Destacamos o que faltou nesta reunião, e parece que teremos acesso apenas em novembro deste ano, os resultados da avaliação de captura e esforço dos FADs sobre a espécie. A demanda de avaliação do impacto dos FADs sobre o estoque não é nova, mas há dois anos, foi firmado o compromisso da entrega destas informações ao Comitê Científico para avaliação. Sem isso, as posições seguem estanques, com decisões que, mesmo se construídas ao longo do ano, poderão ser alteradas na reunião Anual da Comissão no final do ano, à luz destes resultados.
A ausência de atitude da Comissão frente a dificuldade de obtenção de dados das pescarias, cumprimento de regras e dificuldade de mediar as negociações para soluções razoáveis, demandam um maior esforço institucional da organização para recuperar o ritmo no cenário internacional e garantir os resultados positivos a qual se propõe, de transparência e práticas sustentáveis. Ainda assim, faz-se fundamental que o Brasil participe ativamente das discussões e busque manter a sua posição histórica de influência e mediação de posição e interesse dos países em desenvolvimento, sempre levando em consideração o aconselhamento científico.
● No Brasil
Em casa, o trabalho seguirá árduo e demandará um elevado espírito de colaboração e comprometimento do governo e do setor, sejam pescadores, armadores de pesca e indústria, com apoio de um corpo científico. Em recente anúncio realizado pelo Ministério da Pesca e Aquicultura em reunião com o setor produtivo em março, o Brasil pelo 3º ano consecutivo (2020, 2021, 2022) ultrapassou o limite de captura de albacora-bandolim que é de 6.042,0t (original). Com isso, o Brasil poderá ser novamente punido na reunião Anual da Comissão a reduzir as suas capturas, entre outras medidas adicionais, que podem ser requeridas.

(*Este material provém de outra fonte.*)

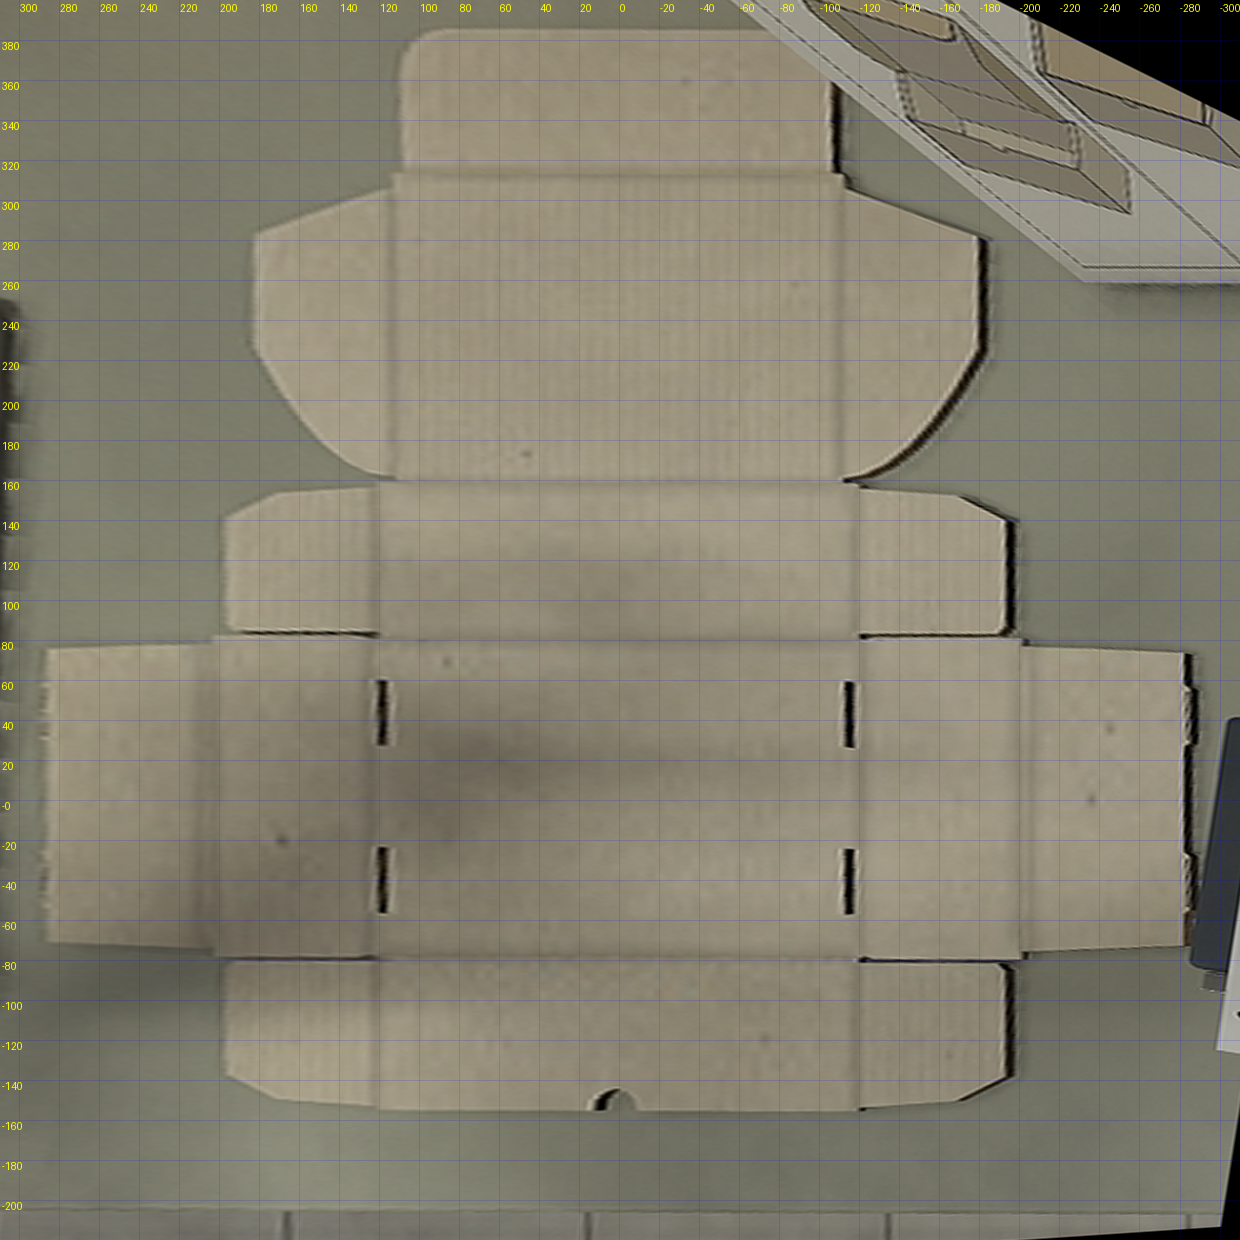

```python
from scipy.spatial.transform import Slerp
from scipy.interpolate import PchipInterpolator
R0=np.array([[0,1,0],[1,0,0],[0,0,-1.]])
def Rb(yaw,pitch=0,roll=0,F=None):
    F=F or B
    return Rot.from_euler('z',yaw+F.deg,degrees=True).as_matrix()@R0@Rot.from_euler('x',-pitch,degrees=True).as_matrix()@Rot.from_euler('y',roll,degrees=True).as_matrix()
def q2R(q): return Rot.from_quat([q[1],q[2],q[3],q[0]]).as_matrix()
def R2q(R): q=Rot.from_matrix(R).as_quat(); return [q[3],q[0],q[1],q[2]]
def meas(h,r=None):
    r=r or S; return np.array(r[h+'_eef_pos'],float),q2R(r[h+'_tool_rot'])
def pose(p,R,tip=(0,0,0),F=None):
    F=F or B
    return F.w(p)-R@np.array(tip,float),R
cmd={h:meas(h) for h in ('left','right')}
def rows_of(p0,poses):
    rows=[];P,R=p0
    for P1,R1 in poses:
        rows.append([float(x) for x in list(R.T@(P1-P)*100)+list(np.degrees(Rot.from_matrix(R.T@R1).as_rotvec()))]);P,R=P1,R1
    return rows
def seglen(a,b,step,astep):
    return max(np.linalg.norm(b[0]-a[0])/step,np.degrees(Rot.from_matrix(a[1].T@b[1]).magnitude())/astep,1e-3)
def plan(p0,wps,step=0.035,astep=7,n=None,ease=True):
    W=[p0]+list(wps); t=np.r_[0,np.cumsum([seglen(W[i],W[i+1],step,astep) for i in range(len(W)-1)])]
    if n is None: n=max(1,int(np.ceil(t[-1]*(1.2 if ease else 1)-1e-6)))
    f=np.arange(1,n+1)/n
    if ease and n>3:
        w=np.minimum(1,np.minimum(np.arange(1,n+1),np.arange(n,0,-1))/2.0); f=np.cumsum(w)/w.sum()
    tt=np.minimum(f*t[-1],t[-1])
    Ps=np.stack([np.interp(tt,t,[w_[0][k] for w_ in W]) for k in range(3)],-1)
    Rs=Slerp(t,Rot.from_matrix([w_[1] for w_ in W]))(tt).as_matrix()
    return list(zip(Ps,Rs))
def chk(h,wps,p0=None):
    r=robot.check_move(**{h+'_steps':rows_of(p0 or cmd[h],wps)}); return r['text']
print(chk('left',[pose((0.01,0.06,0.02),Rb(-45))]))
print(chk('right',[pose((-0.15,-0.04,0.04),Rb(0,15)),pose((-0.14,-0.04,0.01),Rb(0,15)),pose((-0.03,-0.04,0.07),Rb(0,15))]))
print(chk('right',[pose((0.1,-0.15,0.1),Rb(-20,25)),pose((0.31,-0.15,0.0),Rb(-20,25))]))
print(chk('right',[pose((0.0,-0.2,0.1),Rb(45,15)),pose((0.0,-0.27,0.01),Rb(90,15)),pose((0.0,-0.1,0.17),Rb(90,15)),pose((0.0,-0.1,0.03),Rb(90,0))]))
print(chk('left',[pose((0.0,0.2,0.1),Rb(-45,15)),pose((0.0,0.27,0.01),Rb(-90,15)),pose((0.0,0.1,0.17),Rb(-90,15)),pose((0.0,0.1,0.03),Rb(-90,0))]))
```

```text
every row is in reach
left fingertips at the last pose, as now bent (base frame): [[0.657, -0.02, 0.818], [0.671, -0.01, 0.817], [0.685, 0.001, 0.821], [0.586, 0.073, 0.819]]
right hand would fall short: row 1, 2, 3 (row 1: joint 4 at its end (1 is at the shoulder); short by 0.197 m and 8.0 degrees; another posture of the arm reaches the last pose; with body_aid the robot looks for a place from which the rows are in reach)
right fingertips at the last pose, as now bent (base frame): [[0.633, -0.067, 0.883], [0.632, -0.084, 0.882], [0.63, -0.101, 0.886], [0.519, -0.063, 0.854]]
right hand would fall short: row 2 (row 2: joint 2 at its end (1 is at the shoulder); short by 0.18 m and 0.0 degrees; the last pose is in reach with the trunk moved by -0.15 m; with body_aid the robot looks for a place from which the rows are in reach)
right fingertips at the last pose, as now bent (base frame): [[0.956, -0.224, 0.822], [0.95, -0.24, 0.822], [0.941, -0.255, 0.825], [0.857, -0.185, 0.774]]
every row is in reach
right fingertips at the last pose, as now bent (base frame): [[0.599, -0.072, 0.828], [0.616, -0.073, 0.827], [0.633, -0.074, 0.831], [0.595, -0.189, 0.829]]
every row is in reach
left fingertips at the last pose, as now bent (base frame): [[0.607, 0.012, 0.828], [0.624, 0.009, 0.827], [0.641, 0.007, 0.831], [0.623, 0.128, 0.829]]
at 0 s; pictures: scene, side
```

Para cumprimento das obrigações perante a ICCAT, em março foi publicada a Portaria Interministerial MMA/MPA nº 2, de março de 2023, que estabelece para o ano de 2023 o limite de captura das espécies Albacora branca (Thunnus alalunga), Albacora bandolim (Thunnus obesus) e Espadarte (Xiphias gladius) no Mar Territorial, na Zona Econômica Exclusiva (ZEE) e nas águas internacionais para embarcações de pesca brasileiras.

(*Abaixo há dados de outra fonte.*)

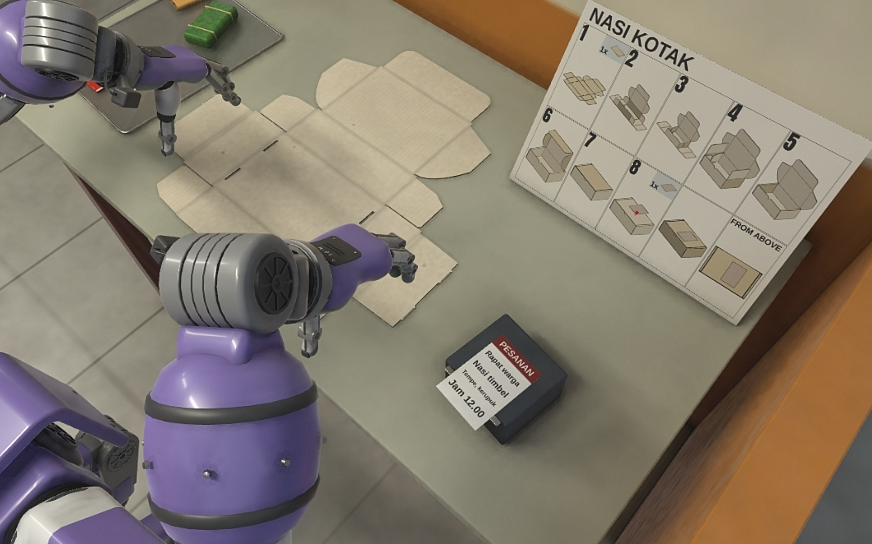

Temos o início, mas não o todo. A partir disso, é necessário que o Brasil tenha capacidade de controlar o que foi utilizado.

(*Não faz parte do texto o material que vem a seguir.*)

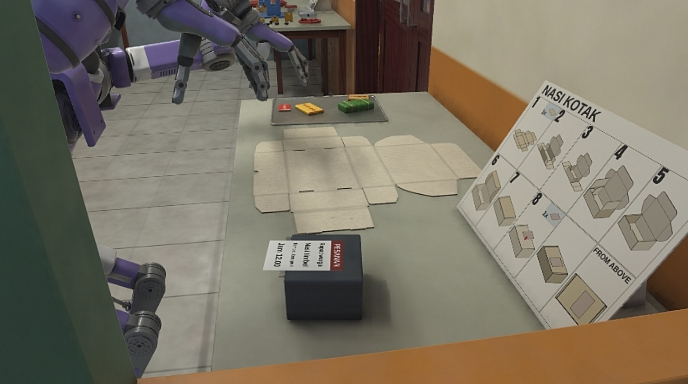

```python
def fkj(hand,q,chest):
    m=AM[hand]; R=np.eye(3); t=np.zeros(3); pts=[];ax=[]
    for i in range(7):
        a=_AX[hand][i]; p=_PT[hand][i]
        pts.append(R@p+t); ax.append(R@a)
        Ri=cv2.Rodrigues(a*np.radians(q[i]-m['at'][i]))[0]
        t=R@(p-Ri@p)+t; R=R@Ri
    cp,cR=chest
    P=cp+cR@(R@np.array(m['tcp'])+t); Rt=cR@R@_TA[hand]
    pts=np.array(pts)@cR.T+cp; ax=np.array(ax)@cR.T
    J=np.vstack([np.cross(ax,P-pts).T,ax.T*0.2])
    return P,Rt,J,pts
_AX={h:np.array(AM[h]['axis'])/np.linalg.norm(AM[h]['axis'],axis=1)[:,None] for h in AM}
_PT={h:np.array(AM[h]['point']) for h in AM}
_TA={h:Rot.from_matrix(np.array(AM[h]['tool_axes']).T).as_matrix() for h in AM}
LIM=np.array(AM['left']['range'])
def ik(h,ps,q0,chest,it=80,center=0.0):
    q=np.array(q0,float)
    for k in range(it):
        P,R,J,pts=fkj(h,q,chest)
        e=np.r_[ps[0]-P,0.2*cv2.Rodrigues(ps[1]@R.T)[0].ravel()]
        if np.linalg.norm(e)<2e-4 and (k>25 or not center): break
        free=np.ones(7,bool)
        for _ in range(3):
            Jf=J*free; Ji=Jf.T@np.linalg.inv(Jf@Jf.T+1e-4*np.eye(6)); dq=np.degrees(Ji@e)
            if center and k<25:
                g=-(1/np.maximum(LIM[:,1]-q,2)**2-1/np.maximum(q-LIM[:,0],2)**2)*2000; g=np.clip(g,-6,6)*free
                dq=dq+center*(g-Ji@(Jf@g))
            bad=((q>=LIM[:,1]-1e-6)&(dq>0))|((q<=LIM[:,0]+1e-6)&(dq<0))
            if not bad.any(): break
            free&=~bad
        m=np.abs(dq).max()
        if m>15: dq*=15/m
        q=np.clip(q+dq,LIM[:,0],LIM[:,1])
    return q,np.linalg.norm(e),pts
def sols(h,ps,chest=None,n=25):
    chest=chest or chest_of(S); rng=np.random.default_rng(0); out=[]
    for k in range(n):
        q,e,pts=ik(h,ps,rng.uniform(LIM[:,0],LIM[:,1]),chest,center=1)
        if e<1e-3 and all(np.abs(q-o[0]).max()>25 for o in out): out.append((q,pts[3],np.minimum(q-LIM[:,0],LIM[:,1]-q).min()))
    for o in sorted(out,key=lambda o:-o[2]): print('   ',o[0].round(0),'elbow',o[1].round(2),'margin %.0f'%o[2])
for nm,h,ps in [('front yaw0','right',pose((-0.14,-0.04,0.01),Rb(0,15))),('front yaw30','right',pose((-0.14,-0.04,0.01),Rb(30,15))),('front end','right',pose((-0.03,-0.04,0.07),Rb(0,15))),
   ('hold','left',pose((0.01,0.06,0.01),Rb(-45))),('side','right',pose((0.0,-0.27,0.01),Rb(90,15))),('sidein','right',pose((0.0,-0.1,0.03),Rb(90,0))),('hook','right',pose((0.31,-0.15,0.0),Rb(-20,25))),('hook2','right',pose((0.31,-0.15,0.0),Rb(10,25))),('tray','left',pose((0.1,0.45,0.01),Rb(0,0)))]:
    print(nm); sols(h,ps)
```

Isso dependerá da implementação do monitoramento desta atividade com observadores de bordo com cobertura adequada, melhoria das informações obtidas pelos mapas de bordo e de produção, redução do tempo de recepção e tratamento de dados de captura, entre tantas outras medidas de monitoramento e controle.
Ainda assim, o estabelecimento de uma cota nacional demandará um estreitamento da produção atual do setor, nesse caso algumas questões devem ser respondidas: quem fica com o que; Quais modalidades de pesca serão beneficiadas pela cota e como se dará a distribuição?.
Nós, que passamos como país pela transição do governo federal, no que se refere especificamente à pesca e à reestruturação administrativa proposta, com o retorno da gestão compartilhada MPA/MMA, não temos ainda a previsão de um novo calendário para a realização de reuniões da Rede Pesca Brasil, do Comitê Permanente de Gestão de atuns e afins, isto em momento tão crítico.
Desse modo, outra vez, os desafios se acumulam em espaço e tempo na gestão pesqueira dos atuns e afins no Brasil e agrava a situação do país na ICCAT.